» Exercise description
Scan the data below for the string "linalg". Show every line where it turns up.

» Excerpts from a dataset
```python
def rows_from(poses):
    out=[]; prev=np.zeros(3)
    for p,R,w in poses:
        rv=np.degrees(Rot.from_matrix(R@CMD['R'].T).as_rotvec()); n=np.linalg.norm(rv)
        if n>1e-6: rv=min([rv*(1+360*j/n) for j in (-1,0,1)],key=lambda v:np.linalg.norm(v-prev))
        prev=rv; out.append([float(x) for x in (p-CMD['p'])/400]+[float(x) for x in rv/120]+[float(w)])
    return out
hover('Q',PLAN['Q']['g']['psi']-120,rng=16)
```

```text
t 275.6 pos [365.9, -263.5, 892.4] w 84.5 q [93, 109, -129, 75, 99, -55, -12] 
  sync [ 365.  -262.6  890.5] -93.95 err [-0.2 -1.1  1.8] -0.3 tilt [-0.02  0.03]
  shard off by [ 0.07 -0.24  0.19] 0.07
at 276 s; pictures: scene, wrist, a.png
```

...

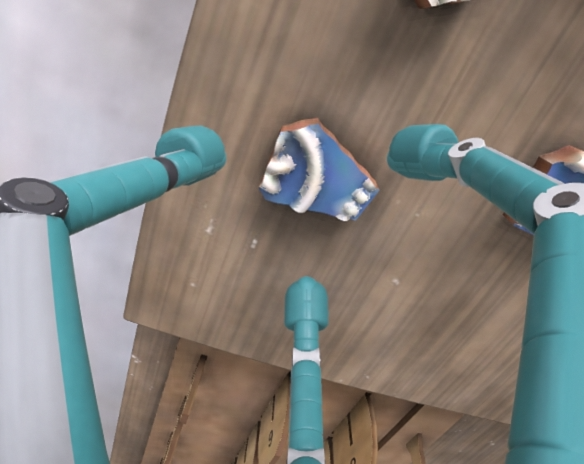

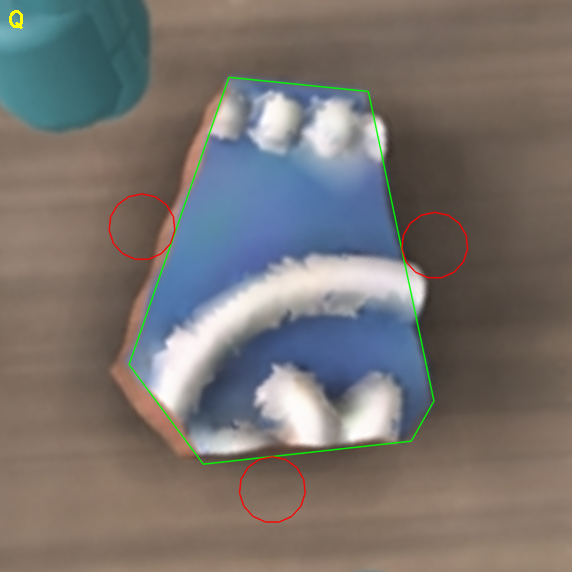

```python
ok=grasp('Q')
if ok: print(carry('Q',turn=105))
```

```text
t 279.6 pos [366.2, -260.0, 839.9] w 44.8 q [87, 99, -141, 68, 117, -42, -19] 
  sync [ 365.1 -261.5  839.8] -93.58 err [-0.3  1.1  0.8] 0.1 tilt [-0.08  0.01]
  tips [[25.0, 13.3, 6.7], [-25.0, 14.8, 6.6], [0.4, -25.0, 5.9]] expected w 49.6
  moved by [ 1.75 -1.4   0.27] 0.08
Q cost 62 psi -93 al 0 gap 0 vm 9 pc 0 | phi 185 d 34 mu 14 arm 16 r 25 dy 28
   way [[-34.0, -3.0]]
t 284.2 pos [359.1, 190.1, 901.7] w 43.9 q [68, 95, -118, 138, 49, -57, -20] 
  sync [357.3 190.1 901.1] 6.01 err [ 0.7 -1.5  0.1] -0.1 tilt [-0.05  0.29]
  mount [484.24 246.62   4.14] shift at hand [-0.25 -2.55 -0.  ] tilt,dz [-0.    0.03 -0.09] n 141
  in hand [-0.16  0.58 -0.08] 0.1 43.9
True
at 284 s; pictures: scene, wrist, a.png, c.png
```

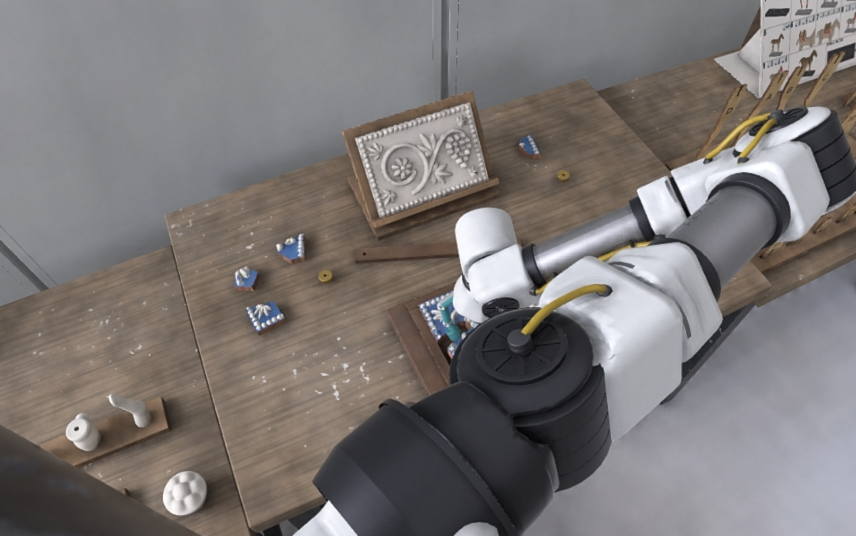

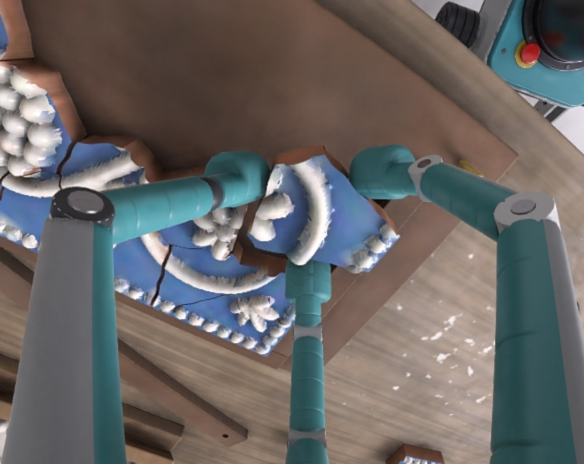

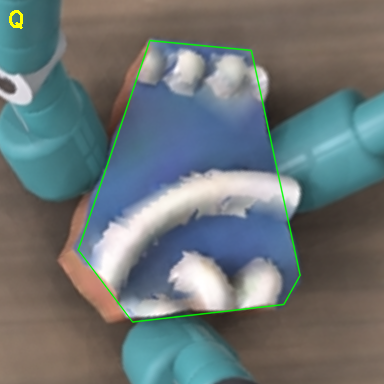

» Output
        rv=np.degrees(Rot.from_matrix(R@CMD['R'].T).as_rotvec()); n=np.linalg.norm(rv)
        if n>1e-6: rv=min([rv*(1+360*j/n) for j in (-1,0,1)],key=lambda v:np.linalg.norm(v-prev))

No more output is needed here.